Les facteurs pouvant présenter des biais ont été pris en compte pour corriger les résultats obtenus. Parmi ces facteurs susceptibles d’influer sur les résultats, on peut citer les caractéristiques de la mère (son IMC, son niveau d’étude, son âge…) ou le niveau de stimulation dont bénéficie l’enfant, l’exposition d’autres polluants ou toxiques (plomb, alcool, tabac…).
Nette corrélation entre une forte exposition in utero au phénoxyethanol et des scores plus faibles aux tests cognitifs
L’étude a montré que la quasi totalité des femmes suivies présentent une exposition à des métabolites. 100% d’entre elles sont exposées au phénoxyethanol. C’est le métabolite présentant la plus forte concentration dans les urines. Concernant les enfants, les résultats montrent des écarts statistiquement significatifs en ce qui concerne l’indice de compréhension verbale selon le degré d’exposition in utero au phénoxyethanol. Les enfants ont été répartis en trois terciles : le premier rassemble les enfants les moins exposés et le troisième les enfants les plus exposés. Les premiers obtiennent de meilleurs scores aux tests cognitifs que les seconds. « Dès qu’on réduit l’exposition des femmes, on augmente la capacité cognitive des enfants », résume Remi Beranger.
Des preuves encore trop faibles mais une vigilance nécessaire
Que faut-il en déduire en terme de santé publique ? Rémi Beranger concède que les résultats obtenus doivent être reproduits pour être validés. Les tests urinaires uniques présentent un aléa statistique qui ne peut être complètement écarté. Il faudra donc de nouvelles études pour confirmer ce lien entre exposition in utero au phénoxyethanol et performances cognitives. Concernant la présence de phenoxyethanol dans les produits de consommation courante, les chiffres mériteraient d’être actualisés. En 2006, ce composé était décelé dans près de 50% des produits cosmétiques. Des chiffres plus récents ne sont pas disponibles. Néanmoins, dans la mesure où cette substance a une durée de vie courte, le fait que 100% des femmes enceintes soient exposées signifie que cette exposition était très fréquente. La revue 60 millions de consommateurs a mis en évidence en 2013 la présence de ce composé dans une grande partie des produits cosmétiques. Or, les femmes enceintes utilisent en moyenne plus de 18 cosmétiques par jour. Les lingettes pour bébé sont elles-mêmes épinglées, leur utilisation déconseillée, en raison de la présence de phénoxyethanol. Rémi Beranger estime donc que « les actions de prévention pour réduire l’exposition aux cosmétiques restent pertinentes ». D’autant plus que ces derniers peuvent contenir d’autres molécules toxiques et que le phénoxyethanol, au-delà de la question de ses effets sur le développement cognitif de l’enfant, est connu pour sa toxicité.

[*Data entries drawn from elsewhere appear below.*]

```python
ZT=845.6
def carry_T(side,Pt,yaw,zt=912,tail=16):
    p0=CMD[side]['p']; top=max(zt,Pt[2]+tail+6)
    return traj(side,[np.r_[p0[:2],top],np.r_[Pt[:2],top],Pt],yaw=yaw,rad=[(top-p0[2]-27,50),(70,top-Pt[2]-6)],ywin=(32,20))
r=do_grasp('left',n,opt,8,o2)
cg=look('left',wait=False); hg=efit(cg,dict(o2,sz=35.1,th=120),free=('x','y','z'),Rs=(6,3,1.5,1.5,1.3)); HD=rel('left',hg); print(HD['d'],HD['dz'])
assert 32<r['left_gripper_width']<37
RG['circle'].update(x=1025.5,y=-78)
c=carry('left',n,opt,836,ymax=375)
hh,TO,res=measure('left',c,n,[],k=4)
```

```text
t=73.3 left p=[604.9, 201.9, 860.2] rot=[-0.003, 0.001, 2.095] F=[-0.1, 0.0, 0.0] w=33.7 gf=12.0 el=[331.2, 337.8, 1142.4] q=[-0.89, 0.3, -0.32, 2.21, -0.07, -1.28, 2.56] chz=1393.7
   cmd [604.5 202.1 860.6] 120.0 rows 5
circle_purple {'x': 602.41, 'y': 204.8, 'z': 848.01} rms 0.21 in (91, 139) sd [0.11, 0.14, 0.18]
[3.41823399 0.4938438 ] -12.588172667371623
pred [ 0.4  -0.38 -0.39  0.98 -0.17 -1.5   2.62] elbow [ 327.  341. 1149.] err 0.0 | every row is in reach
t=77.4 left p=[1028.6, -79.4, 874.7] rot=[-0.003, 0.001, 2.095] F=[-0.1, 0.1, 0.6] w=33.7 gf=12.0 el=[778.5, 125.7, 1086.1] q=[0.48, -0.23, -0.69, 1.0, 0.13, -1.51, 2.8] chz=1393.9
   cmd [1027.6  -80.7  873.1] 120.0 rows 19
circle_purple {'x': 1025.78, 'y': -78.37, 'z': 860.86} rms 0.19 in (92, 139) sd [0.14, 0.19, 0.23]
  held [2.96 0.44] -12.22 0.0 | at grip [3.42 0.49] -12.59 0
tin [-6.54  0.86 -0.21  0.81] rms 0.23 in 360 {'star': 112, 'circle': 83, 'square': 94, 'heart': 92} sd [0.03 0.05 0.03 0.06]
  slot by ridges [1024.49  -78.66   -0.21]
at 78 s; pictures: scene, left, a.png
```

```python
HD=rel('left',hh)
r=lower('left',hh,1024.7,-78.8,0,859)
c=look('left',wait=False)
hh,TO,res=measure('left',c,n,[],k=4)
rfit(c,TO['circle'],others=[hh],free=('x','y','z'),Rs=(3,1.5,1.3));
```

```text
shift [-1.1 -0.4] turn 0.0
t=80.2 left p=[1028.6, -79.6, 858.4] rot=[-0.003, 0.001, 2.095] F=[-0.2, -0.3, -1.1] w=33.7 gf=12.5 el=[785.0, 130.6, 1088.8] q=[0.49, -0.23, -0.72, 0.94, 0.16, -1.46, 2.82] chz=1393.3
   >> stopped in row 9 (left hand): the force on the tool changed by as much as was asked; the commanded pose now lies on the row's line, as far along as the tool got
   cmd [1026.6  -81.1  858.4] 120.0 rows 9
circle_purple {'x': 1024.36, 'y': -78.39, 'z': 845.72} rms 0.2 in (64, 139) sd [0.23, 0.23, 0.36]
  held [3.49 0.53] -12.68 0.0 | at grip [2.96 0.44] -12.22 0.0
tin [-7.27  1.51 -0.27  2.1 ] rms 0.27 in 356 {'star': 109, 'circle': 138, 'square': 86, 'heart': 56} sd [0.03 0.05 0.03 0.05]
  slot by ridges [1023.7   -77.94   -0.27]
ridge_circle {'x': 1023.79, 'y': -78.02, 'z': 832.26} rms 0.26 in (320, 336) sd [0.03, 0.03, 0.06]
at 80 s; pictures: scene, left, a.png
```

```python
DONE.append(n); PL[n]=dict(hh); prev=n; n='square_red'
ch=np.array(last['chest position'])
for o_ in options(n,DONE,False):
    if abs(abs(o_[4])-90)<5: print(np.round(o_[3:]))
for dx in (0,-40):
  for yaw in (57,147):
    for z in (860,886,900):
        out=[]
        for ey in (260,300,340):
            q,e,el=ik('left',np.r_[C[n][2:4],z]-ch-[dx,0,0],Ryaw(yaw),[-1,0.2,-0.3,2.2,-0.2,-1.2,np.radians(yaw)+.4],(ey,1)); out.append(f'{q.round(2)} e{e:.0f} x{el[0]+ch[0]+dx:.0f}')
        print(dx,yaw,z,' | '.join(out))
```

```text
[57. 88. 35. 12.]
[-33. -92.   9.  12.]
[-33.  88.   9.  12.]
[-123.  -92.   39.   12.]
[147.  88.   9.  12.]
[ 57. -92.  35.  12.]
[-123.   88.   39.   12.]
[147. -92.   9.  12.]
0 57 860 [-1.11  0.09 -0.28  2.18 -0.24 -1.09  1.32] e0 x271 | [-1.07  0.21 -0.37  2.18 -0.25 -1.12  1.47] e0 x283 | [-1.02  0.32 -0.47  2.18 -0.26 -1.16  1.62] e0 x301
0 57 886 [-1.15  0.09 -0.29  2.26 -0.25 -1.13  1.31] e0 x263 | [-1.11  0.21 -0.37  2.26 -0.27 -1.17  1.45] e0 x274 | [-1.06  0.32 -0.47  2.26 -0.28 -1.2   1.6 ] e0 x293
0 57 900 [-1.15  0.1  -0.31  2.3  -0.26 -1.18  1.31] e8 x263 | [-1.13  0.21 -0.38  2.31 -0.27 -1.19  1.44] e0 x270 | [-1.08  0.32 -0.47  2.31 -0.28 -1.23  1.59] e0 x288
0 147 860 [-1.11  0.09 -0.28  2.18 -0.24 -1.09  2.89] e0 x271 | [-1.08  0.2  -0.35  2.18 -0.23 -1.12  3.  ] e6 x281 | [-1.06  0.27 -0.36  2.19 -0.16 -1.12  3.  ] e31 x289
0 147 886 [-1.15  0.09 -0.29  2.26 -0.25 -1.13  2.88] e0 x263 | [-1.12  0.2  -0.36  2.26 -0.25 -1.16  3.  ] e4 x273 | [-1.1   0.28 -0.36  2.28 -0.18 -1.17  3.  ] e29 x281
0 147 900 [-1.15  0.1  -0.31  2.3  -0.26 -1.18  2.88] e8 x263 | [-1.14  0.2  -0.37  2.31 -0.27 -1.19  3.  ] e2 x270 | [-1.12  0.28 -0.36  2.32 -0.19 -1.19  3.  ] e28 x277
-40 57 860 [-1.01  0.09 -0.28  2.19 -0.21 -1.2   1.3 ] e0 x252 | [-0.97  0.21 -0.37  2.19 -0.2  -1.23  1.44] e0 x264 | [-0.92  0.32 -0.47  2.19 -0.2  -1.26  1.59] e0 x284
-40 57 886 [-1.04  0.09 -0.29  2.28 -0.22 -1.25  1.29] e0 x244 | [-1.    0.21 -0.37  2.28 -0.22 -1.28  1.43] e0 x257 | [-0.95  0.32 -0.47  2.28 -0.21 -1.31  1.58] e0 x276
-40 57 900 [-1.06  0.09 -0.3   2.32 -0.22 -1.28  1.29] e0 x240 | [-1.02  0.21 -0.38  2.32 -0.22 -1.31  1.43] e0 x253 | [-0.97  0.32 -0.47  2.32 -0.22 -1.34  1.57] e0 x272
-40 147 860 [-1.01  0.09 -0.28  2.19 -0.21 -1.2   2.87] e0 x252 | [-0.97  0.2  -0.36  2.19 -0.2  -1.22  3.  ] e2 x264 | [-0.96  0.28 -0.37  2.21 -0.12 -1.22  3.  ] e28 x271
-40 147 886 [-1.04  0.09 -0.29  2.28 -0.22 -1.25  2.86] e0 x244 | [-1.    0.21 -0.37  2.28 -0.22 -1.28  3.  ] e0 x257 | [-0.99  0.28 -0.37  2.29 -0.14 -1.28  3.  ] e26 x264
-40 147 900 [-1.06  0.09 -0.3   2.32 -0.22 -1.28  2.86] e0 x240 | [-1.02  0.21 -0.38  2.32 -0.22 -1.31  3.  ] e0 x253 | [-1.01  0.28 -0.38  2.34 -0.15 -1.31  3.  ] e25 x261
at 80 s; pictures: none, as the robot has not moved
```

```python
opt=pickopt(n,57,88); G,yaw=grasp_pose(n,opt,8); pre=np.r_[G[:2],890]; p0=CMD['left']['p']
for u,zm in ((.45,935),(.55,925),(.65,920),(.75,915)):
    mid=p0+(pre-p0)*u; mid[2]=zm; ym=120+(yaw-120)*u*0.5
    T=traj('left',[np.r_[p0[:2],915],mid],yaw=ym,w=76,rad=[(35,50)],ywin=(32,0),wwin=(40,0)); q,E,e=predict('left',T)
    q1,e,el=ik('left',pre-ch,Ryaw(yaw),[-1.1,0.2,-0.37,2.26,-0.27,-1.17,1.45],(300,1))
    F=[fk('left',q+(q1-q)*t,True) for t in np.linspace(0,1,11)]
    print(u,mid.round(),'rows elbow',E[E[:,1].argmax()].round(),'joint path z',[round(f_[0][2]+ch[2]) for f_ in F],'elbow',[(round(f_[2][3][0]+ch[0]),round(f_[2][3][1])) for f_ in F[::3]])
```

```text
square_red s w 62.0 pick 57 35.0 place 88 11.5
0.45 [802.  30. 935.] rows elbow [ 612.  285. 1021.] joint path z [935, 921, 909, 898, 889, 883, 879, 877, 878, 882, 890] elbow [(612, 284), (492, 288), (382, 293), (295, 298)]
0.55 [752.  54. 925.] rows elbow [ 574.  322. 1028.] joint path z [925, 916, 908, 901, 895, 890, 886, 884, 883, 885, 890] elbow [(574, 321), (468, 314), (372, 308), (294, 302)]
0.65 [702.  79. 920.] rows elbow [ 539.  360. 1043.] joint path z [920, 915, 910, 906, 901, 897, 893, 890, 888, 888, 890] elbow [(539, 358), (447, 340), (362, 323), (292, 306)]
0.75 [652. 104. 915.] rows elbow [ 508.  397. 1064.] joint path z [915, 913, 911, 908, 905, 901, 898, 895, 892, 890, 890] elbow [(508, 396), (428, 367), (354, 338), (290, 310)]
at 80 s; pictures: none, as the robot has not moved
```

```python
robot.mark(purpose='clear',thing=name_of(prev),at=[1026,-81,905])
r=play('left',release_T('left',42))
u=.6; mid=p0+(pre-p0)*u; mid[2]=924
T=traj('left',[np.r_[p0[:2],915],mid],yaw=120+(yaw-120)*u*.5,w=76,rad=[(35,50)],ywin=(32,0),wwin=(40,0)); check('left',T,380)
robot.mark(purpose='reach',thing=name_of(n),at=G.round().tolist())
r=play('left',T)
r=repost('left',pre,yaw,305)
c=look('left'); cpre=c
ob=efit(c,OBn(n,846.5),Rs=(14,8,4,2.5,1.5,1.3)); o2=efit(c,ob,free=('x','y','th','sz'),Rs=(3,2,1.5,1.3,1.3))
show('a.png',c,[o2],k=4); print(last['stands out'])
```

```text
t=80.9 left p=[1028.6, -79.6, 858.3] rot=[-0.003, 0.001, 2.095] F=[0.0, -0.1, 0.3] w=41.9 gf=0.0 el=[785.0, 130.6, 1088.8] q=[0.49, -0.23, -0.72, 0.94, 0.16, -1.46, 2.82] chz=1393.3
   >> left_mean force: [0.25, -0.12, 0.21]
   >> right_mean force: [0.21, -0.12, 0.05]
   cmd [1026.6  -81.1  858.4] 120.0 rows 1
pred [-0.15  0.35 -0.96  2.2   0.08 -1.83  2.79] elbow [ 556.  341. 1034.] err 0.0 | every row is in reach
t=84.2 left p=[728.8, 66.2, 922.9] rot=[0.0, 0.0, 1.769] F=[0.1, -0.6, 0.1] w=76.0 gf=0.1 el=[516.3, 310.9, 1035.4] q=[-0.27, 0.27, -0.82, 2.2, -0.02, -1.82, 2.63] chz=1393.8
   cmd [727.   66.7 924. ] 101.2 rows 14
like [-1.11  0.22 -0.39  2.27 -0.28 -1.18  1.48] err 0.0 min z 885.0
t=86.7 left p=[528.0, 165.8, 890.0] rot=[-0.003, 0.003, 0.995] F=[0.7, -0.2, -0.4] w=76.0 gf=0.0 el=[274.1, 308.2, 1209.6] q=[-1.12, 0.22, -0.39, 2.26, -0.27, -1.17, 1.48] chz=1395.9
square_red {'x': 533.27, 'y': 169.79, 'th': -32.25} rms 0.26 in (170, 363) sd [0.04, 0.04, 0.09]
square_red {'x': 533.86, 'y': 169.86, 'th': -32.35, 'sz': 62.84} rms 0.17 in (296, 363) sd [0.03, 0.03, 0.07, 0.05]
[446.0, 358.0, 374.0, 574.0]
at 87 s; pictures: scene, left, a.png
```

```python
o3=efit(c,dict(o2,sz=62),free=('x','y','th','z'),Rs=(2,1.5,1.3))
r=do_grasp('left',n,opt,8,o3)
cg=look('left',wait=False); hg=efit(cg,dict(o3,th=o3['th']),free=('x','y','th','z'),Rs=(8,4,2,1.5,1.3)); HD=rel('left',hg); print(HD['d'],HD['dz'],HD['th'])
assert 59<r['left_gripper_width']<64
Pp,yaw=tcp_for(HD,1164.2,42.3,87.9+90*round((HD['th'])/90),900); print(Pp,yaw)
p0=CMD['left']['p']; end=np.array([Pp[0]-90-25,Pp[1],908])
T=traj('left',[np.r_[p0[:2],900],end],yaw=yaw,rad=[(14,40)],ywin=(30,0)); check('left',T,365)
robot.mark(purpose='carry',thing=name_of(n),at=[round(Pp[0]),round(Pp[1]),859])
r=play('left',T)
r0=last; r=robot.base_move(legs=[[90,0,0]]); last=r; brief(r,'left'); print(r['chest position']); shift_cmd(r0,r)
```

La recherche concernant l’impact des polluants environnementaux sur le développement de l’enfant n’en est qu’à ses balbutiements, et il ne faut pas oublier que pour le moment, en l’état actuel des connaissances, le facteur le plus impactant pour le développement cognitif d’un enfant demeure très sociologique puisqu’il s’agit du niveau d’étude de ses parents. Ces travaux présentés aux sages-femmes n’en suscitent pas moins un réel intérêt, des interrogations voire des inquiétudes.